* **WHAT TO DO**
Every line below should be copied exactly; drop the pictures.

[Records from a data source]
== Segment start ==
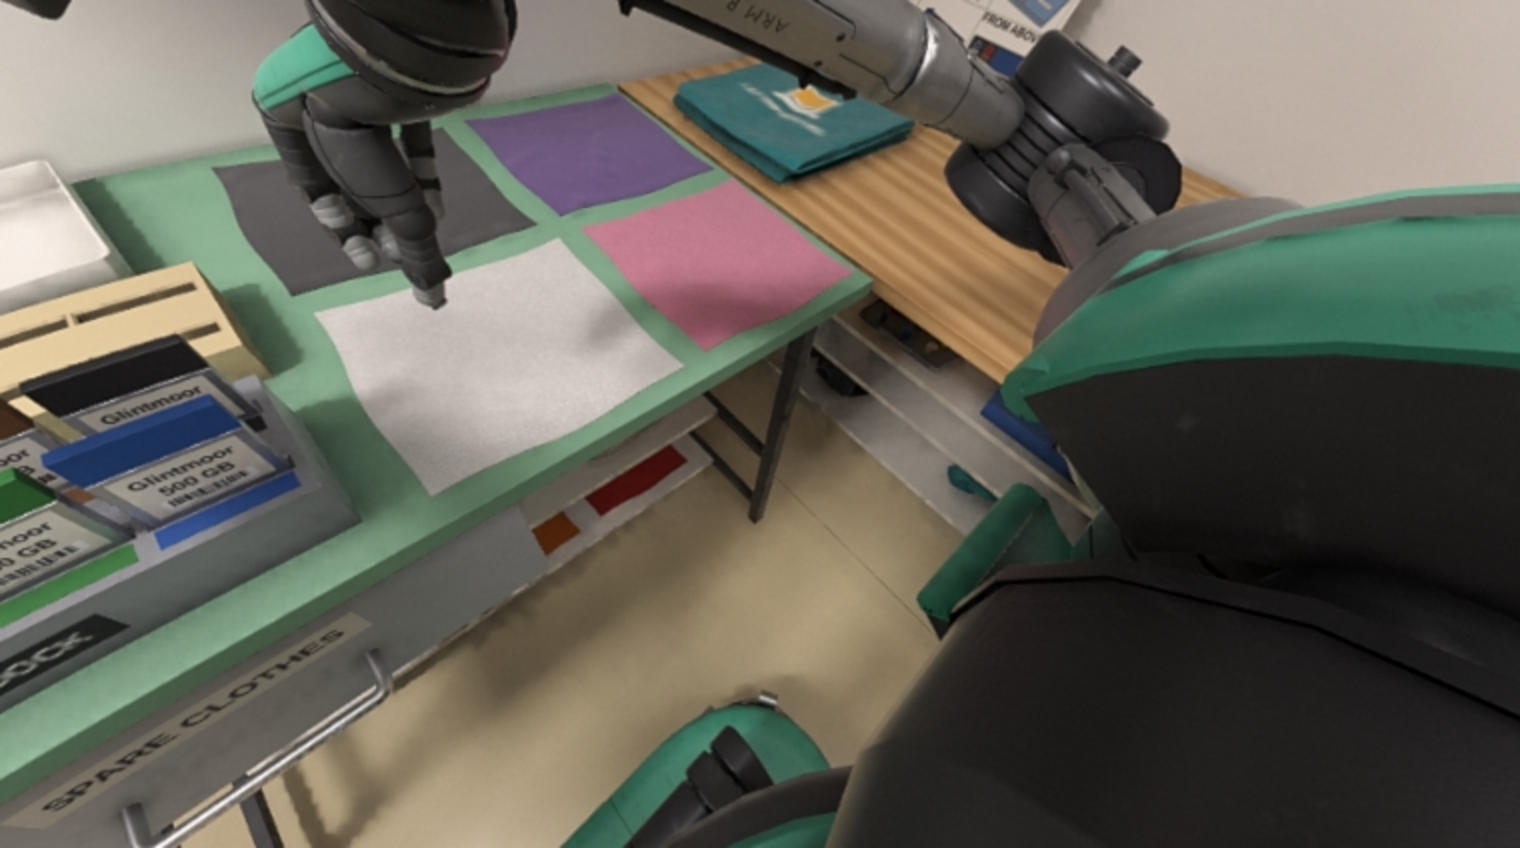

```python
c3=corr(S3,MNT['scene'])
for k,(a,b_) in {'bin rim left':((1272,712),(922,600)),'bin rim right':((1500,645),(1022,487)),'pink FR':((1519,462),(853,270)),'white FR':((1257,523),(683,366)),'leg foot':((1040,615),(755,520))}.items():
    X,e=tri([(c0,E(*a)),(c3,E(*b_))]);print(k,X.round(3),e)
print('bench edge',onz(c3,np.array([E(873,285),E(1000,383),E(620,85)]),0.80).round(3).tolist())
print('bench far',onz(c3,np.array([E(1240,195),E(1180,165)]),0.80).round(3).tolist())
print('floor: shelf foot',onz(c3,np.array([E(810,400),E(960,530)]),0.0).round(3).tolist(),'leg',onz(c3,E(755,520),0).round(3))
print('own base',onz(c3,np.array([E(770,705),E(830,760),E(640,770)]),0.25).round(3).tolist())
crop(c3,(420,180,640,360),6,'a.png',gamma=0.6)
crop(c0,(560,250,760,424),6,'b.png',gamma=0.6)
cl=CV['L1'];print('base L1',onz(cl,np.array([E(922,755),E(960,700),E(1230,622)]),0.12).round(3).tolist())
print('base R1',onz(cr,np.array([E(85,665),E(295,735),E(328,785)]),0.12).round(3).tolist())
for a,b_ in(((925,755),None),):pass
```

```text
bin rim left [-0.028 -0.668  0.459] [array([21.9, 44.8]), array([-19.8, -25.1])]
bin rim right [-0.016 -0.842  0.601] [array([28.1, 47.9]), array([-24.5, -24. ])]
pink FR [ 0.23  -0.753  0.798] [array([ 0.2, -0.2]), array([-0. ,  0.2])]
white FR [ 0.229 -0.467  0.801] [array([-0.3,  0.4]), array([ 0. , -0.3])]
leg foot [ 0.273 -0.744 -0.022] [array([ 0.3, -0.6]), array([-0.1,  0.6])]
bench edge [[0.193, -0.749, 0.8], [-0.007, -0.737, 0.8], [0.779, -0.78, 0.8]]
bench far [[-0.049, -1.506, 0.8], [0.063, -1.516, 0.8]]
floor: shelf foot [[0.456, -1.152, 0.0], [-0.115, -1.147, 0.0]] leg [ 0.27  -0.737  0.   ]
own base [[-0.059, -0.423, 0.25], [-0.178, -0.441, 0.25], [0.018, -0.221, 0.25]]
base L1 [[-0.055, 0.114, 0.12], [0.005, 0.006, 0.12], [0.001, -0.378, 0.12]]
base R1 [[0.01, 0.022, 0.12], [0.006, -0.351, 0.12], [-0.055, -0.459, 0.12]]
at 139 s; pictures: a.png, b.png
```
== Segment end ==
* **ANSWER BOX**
```python
c3=corr(S3,MNT['scene'])
for k,(a,b_) in {'bin rim left':((1272,712),(922,600)),'bin rim right':((1500,645),(1022,487)),'pink FR':((1519,462),(853,270)),'white FR':((1257,523),(683,366)),'leg foot':((1040,615),(755,520))}.items():
    X,e=tri([(c0,E(*a)),(c3,E(*b_))]);print(k,X.round(3),e)
print('bench edge',onz(c3,np.array([E(873,285),E(1000,383),E(620,85)]),0.80).round(3).tolist())
print('bench far',onz(c3,np.array([E(1240,195),E(1180,165)]),0.80).round(3).tolist())
print('floor: shelf foot',onz(c3,np.array([E(810,400),E(960,530)]),0.0).round(3).tolist(),'leg',onz(c3,E(755,520),0).round(3))
print('own base',onz(c3,np.array([E(770,705),E(830,760),E(640,770)]),0.25).round(3).tolist())
crop(c3,(420,180,640,360),6,'a.png',gamma=0.6)
crop(c0,(560,250,760,424),6,'b.png',gamma=0.6)
cl=CV['L1'];print('base L1',onz(cl,np.array([E(922,755),E(960,700),E(1230,622)]),0.12).round(3).tolist())
print('base R1',onz(cr,np.array([E(85,665),E(295,735),E(328,785)]),0.12).round(3).tolist())
for a,b_ in(((925,755),None),):pass
```

```text
bin rim left [-0.028 -0.668  0.459] [array([21.9, 44.8]), array([-19.8, -25.1])]
bin rim right [-0.016 -0.842  0.601] [array([28.1, 47.9]), array([-24.5, -24. ])]
pink FR [ 0.23  -0.753  0.798] [array([ 0.2, -0.2]), array([-0. ,  0.2])]
white FR [ 0.229 -0.467  0.801] [array([-0.3,  0.4]), array([ 0. , -0.3])]
leg foot [ 0.273 -0.744 -0.022] [array([ 0.3, -0.6]), array([-0.1,  0.6])]
bench edge [[0.193, -0.749, 0.8], [-0.007, -0.737, 0.8], [0.779, -0.78, 0.8]]
bench far [[-0.049, -1.506, 0.8], [0.063, -1.516, 0.8]]
floor: shelf foot [[0.456, -1.152, 0.0], [-0.115, -1.147, 0.0]] leg [ 0.27  -0.737  0.   ]
own base [[-0.059, -0.423, 0.25], [-0.178, -0.441, 0.25], [0.018, -0.221, 0.25]]
base L1 [[-0.055, 0.114, 0.12], [0.005, 0.006, 0.12], [0.001, -0.378, 0.12]]
base R1 [[0.01, 0.022, 0.12], [0.006, -0.351, 0.12], [-0.055, -0.459, 0.12]]
at 139 s; pictures: a.png, b.png
```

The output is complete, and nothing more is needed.